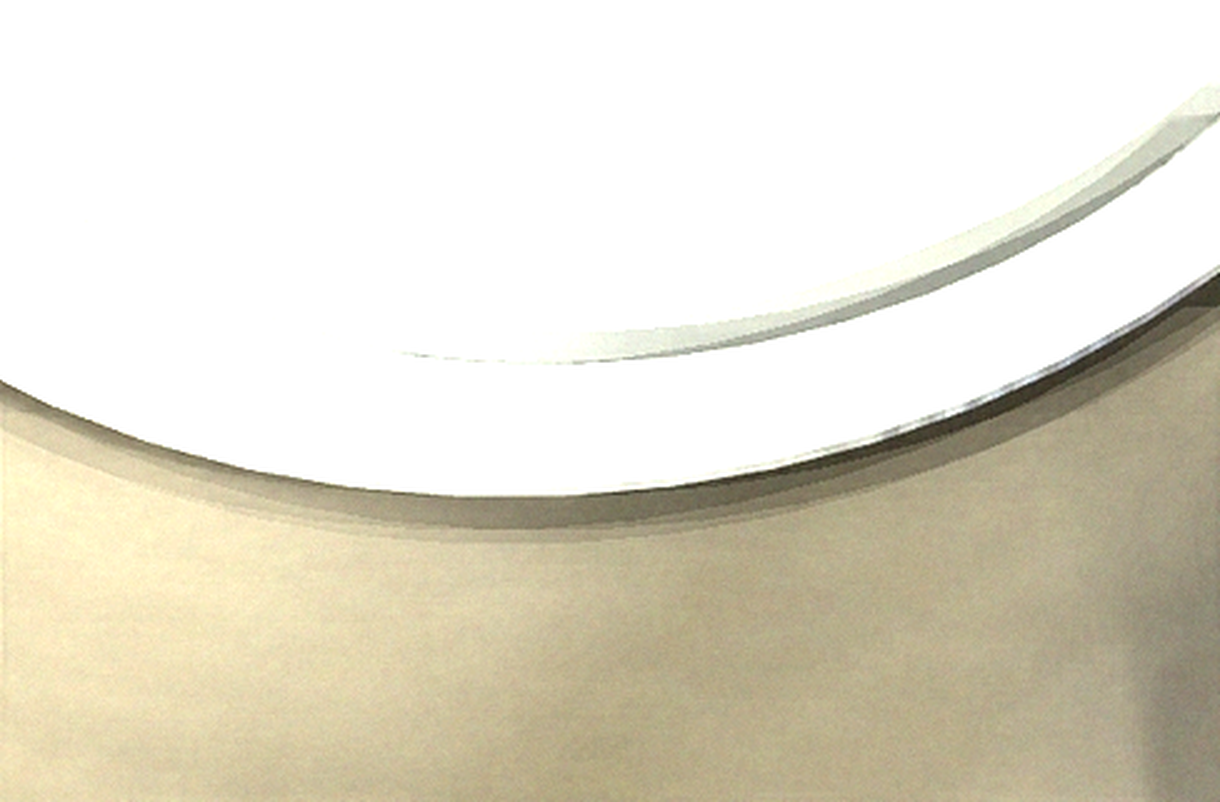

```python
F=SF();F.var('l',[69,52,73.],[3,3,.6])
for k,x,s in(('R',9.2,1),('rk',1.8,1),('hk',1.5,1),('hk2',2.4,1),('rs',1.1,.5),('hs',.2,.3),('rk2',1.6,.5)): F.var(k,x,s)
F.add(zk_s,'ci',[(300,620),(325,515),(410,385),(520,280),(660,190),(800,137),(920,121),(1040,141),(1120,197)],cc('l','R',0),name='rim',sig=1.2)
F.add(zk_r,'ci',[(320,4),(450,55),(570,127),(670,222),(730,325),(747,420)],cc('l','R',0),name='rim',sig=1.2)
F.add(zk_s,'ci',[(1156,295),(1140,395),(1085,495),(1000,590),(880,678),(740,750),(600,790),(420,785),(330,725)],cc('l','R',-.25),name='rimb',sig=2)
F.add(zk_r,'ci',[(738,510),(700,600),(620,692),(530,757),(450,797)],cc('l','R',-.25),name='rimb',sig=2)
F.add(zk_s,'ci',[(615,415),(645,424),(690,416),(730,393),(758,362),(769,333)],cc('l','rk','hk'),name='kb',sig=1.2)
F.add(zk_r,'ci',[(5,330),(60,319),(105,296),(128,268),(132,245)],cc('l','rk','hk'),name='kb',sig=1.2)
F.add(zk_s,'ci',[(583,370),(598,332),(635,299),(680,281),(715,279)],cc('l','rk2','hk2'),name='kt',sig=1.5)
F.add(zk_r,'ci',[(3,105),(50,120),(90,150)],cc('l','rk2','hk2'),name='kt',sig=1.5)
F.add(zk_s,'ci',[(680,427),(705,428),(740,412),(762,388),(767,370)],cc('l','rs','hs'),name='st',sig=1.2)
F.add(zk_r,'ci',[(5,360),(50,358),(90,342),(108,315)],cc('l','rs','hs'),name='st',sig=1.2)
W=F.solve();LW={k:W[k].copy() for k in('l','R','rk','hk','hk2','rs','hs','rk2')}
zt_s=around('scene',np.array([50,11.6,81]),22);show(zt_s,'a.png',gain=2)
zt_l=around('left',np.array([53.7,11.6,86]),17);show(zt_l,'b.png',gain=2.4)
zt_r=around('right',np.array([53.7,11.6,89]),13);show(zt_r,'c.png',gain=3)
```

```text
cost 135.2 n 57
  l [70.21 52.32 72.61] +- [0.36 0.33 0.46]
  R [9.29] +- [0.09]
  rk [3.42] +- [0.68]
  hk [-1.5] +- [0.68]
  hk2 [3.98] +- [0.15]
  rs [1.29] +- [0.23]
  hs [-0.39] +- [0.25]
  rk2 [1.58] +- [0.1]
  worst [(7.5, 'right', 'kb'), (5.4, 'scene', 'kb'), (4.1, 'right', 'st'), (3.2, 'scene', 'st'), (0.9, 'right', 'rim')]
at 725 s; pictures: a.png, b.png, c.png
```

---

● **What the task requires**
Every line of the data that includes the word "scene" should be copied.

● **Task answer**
zt_s=around('scene',np.array([50,11.6,81]),22);show(zt_s,'a.png',gain=2)
  worst [(7.5, 'right', 'kb'), (5.4, 'scene', 'kb'), (4.1, 'right', 'st'), (3.2, 'scene', 'st'), (0.9, 'right', 'rim')]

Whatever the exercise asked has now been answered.